Evidence also suggests that same-sex sexual activity was previously "common and relatively accepted" by the San peoples. While the San maintain a system of simple marriage, they often practice polygamy and spousal exchange.

==Religious performance==
The Catholic Church opposes same-sex marriage and does not allow its priests to officiate at such marriages. In December 2023, the Holy See published Fiducia supplicans, a declaration allowing Catholic priests to bless couples who are not considered to be married according to church teaching, including the blessing of same-sex couples.

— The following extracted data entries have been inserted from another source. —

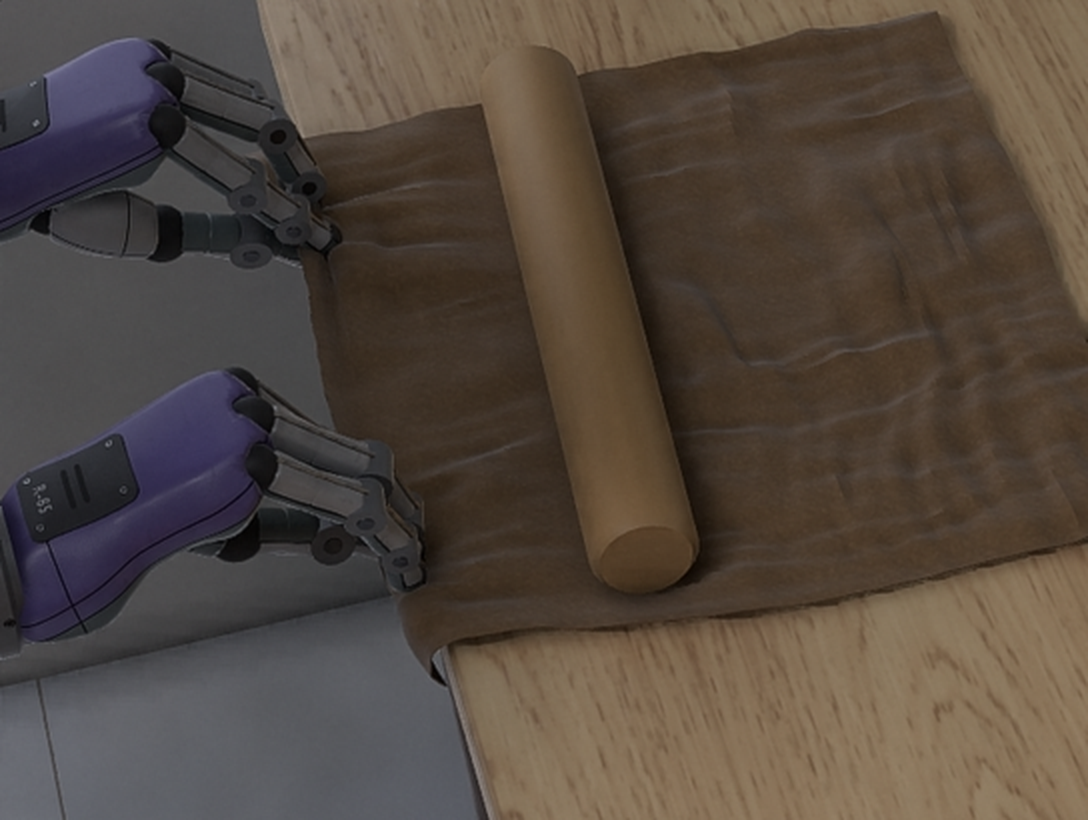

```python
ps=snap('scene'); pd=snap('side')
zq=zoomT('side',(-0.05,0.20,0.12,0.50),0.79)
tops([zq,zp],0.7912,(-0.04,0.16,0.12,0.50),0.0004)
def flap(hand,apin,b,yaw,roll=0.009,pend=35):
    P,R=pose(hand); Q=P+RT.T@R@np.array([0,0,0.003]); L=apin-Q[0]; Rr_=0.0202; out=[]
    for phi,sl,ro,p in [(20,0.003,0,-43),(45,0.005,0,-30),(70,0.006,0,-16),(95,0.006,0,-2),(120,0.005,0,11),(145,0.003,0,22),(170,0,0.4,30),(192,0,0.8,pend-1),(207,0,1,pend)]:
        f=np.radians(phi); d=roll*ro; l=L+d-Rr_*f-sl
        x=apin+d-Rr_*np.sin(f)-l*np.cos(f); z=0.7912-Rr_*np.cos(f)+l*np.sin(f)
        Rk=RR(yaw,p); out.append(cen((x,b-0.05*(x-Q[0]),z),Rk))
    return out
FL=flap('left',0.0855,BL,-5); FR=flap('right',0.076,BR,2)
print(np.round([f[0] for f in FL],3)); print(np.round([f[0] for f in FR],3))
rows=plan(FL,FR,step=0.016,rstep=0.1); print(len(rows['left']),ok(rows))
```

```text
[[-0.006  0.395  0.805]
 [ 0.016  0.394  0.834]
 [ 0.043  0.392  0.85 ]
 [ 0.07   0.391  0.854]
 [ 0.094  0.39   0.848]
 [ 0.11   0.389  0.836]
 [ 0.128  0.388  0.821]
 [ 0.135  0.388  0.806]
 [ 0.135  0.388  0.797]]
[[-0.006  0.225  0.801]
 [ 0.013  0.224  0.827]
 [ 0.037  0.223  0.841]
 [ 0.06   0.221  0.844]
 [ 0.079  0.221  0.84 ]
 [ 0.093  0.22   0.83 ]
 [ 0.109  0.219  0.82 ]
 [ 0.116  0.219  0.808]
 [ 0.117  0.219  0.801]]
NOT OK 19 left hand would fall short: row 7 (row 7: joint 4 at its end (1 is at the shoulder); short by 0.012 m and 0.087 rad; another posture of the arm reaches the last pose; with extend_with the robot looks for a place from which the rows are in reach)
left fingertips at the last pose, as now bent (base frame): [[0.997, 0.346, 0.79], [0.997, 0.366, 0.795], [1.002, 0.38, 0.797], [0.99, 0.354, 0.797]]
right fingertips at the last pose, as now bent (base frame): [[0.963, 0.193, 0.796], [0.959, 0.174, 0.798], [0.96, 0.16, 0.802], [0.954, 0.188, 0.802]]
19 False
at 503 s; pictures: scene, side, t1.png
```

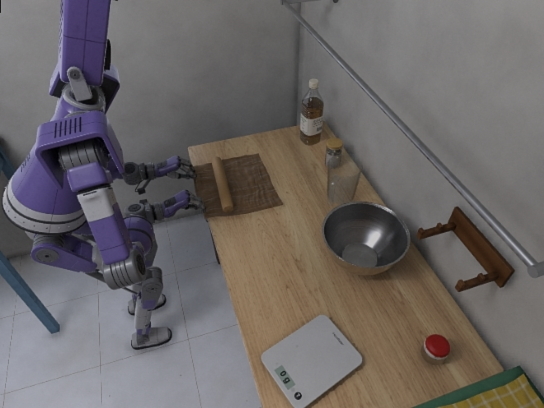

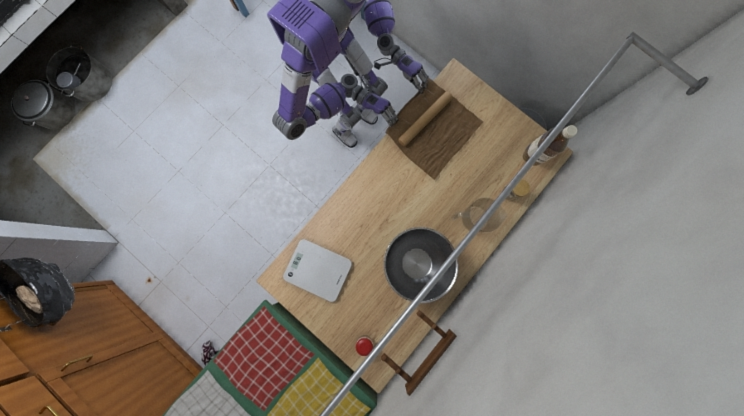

However, the Zimbabwe Catholic Bishops' Conference issued a statement on 22 December that "locally, many Catholics and those who look up to the Catholic Church are asking questions and wondering if the declaration marks a paradigm shift in the doctrine of the Church on marriage. While we have great appreciation of the declaration and the guidance it gives on blessings, we are also sensitive to the anxiety and confusion that has arisen. We would like to reiterate that the declaration is not about the change of the doctrine on marriage and neither is it about an approval of same sex unions in the Church. It is about blessings. In respect of the law of the land, our culture and for moral reasons we instruct pastors to desist from actions that may be deemed as the blessing of same-sex unions bringing confusion and even scandal to our people." The Church of the Province of Central Africa, part of the Anglican Communion, holds that "marriage, by divine institution, is a lifelong and exclusive union and partnership between one man and one woman".

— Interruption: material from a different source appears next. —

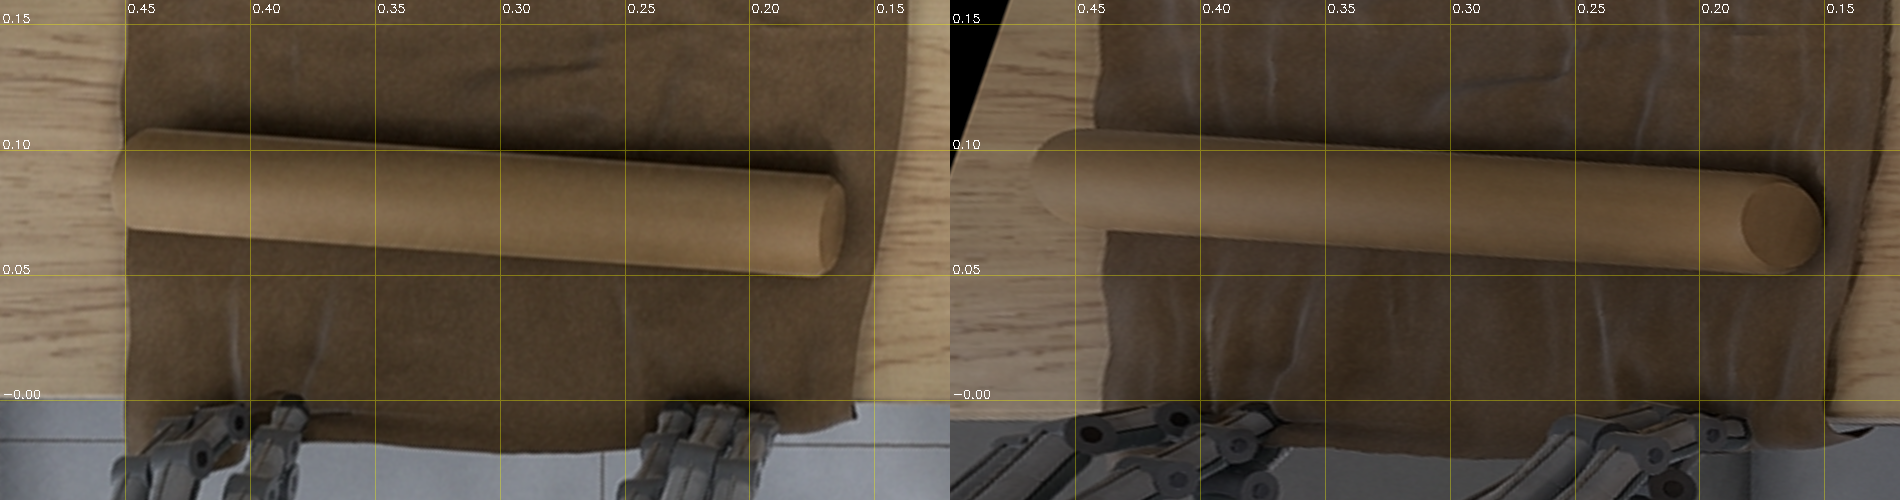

In 2015, the General Synod of the Dutch Reformed Church voted by a 64% majority to recognise same-sex marriages, bless the relationships of same-sex couples and allow gay ministers and clergy (who are not required to be celibate). The decision applies to 9 of the 10 synods; with the Namibia Synod being excluded, but it does apply to the Northern Synod, which include parts of Zimbabwe. The decision caused backlash and objections, resulting in it being reversed a year later. A dozen church members subsequently took the denomination to court to restore the 2015 decision. In 2019, the North Gauteng High Court reversed the decision, ruling that while religious organizations have the freedom to define marriage the 2016 decision to ban same-sex marriage was not made in accordance with the church's proper process. A freedom of conscience clause allows pastors with objections to opt out of performing same-sex weddings, so that individual pastors are free to choose whether to bless same-sex marriages.